Воспользовавшись паузой, Марья Филипповна разлила по чашкам кофе и подвинула доктору одну из них. Сделав глоток, Генрих Карлович продолжил:
— Марья Филипповна: прежде чем продолжить мой рассказ: я должен открыть вам одну тайну. Возможно, вы уже догадались, но я всё же скажу. Владислав Кшесинский и князь Куташев — один и тот же человек.
Графиня Ефимовская побледнела и, не скрывая тревоги, взглянула на мужа.
— Продолжайте, Генрих Карлович, — невозмутимо произнёс Андрей Петрович.
— В Константинополе я нашёл его при смерти в захудалой гостинице. Николай Васильевич, будучи в Индии, заразился болотной лихорадкой. Он умирал, и я ничем не мог ему помочь. С ним была девочка двенадцати лет, которую он назвал своей дочерью. Князь Куташев просил меня забрать её и отвезти к вам вместе с письмом и дневниками, что он передал мне. Я провёл с ним ещё два дня до самой его смерти, после чего распорядился о похоронах, забрал ребёнка и отправился в Россию.
— Боже мой, Andre, — потрясённо выдохнула графиня, — всё это время он был жив!

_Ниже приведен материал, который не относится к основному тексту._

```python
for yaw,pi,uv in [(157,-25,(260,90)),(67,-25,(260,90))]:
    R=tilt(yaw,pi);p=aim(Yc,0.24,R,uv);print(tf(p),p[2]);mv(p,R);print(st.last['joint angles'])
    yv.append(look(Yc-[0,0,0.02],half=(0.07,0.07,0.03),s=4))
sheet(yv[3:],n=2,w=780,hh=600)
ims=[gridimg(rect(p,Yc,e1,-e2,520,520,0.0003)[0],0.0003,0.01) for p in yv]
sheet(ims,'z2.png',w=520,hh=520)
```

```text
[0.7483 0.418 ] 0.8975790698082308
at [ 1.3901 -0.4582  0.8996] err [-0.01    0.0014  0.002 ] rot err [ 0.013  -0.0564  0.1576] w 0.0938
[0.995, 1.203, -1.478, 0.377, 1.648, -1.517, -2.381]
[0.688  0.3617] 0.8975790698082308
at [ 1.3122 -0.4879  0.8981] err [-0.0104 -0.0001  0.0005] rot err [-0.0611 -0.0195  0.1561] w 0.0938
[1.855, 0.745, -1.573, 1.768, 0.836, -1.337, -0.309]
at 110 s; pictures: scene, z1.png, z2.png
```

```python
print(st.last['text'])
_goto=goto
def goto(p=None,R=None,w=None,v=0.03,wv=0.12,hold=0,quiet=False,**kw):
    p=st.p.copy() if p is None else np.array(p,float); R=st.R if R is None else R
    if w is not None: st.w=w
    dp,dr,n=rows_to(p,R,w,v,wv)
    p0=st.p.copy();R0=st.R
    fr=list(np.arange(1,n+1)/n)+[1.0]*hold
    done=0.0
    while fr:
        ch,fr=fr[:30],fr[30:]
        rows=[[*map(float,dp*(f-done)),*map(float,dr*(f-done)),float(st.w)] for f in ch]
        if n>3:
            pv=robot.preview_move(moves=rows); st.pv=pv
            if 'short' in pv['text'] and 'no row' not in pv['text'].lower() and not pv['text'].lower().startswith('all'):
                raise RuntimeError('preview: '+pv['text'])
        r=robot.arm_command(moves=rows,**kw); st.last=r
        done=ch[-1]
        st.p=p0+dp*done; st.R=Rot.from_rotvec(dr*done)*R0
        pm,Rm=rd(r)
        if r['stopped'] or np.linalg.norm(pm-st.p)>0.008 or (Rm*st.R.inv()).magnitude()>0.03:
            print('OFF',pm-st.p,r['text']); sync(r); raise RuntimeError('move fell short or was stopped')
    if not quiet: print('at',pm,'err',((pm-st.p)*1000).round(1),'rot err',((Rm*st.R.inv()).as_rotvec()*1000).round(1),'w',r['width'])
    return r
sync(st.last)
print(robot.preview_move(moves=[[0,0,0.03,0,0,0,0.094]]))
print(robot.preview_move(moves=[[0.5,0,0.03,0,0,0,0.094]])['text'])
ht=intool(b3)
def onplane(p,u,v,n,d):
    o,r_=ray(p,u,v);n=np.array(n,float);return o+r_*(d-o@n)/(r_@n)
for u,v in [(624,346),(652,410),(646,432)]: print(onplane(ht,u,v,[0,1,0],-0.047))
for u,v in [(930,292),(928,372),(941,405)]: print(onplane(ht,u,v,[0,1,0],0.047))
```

Ефимовский подавил тяжёлый вздох и отвёл взгляд.
— Ты знал?! — Марья Филипповна поднялась с кресла и принялась кружить по комнате, заламывая руки.
— Мари, — шагнул к ней Андрей и, обняв за плечи, остановил. — Да, я знал, но он сам так пожелал.
— Это чудовищно, — графиня сбросила ладони мужа со своих плеч и вернулась в кресло, постаравшись взять себя в руки. — Но где же этот несчастный ребёнок?